Ubicarse como psicoanalista con los padres implica escuchar todo su discurso sin establecer privilegios a priori, intentar el rastreo en su historia infantil, dirigirse a ellos, no para dar información acerca de lo que supuestamente le ocurre a un tercero, sino remitiéndolos a sus propias vivencias, sentimientos e ideas.

Así, aparece una queja: “N. está insoportable”, y podemos preguntarnos: ¿Para quién?, ¿qué es lo que le resulta insoportable al que habla?, ¿qué experiencias puede relatar?, ¿cómo se fue construyendo en su historia el ser insoportable?

Y no hay clichés posibles. Cada caso nos sorprende por la manera particular en que se entraman deseos, fantasías, normas e ideales y el modo en que esto a su vez se expresa en un trastorno o un síntoma.

Al recobrar la infancia, las viejas y eternas pasiones, todo aquello que un niño reactualiza en un adulto va siendo traducido a palabras y reconocido como propio.

Sólo la sobreinvestidura de las representaciones que determinan la conducta manifiesta de los padres podrá abrir, a través de la reorganización del campo representacional, posibilidades creativas en la relación con el hijo.

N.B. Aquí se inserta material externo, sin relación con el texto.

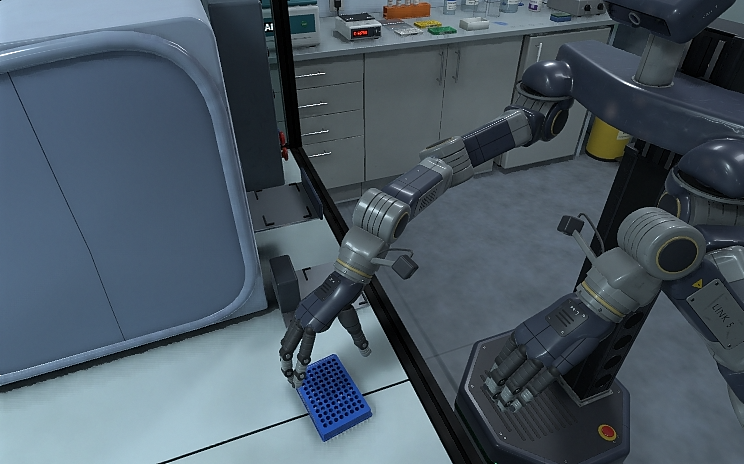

El dejar abiertas preguntas e inquietudes posibilitará un camino reflexivo que una rápida respuesta, inevitablemente sustentada en la ideología de una determinada cultura, obturaría.

Consultar por un hijo implica generalmente una herida narcisista. Herida que genera dolor. Aquel en que se depositaron los sueños, en el que se centraron las expectativas, ¿tiene dificultades? y, además, ellos, los padres ¿no son suficientes para resolver sus problemas? Un sinfín de ilusiones se derrumban. Ilusión del hijo perfecto, producto de padres ideales. Ilusión de que el modelo de niño se personifique y que colme y calme toda angustia. Y, a veces, la angustia es insoportable. Se niegan a tener entrevistas, no quieren hablar…

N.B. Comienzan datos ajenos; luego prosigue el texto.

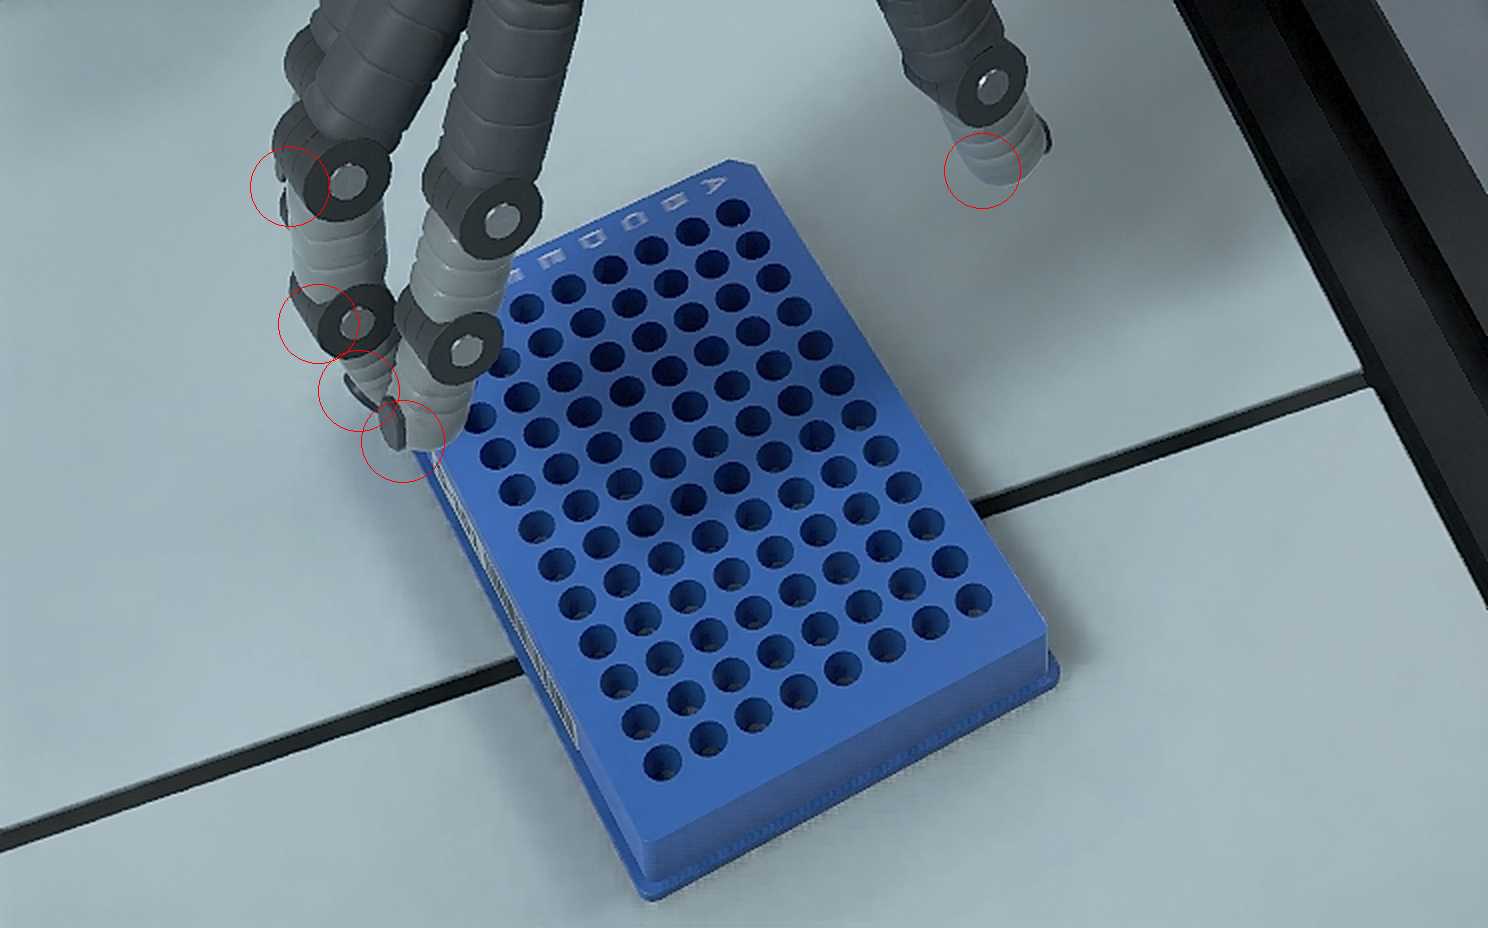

También están aquellos padres que tienden a sostener la desmentida. En lugar del dolor aparece entonces la negación de toda dificultad. “Venimos porque nos mandan”, dirán. “En casa está todo bien, es perfecto. Pero la maestra dice que tiene que tratarse.” Son otros adultos los que han dictaminado en estos casos que el niño tiene problemas y que requiere ayuda. Y la aceptación de este dictamen se torna insoportable.

Desde los padres que afirman “es un sol, pero sufre” hasta aquellos que insisten: “es insoportable, es terrible, no hay nada que haga bien”, todas las gamas y posibilidades se despliegan en la consulta.

A lo largo de las primeras entrevistas, la historia de cada uno de los padres y su historia como pareja se presentifican en el relato que hacen de las dificultades del niño.

Si pensamos estas entrevistas como anamnesis, lugar para recabar datos, o situación en que se establece una “alianza”, estaremos operando con una teoría de la historia como acumulativa, con una idea de la constitución psíquica que nos lleva a buscar “hechos” traumáticos. Estaremos suponiendo que hay un registro “objetivo” de sucesos y por consiguiente, que los padres funcionan a pura conciencia.

Pero si pensamos que la historia es una construcción retrospectiva de los acontecimientos pasados ; que el psiquismo se va estructurando signado por vivencias que dejan huellas que se enlazan y reorganizan , que hay otros que erotizan, dan una imagen de sí, son modelos de identificación e imponen normas e ideales ; que cuando madre y padre hablan, Ello, Yo y Superyó están en juego ; que aquéllos que preguntan, piden, se quejan, están a su vez marcados en una cadena de repeticiones, tendremos que pensar que los padres también son consultantes y tendremos que escucharlos psicoanalíticamente.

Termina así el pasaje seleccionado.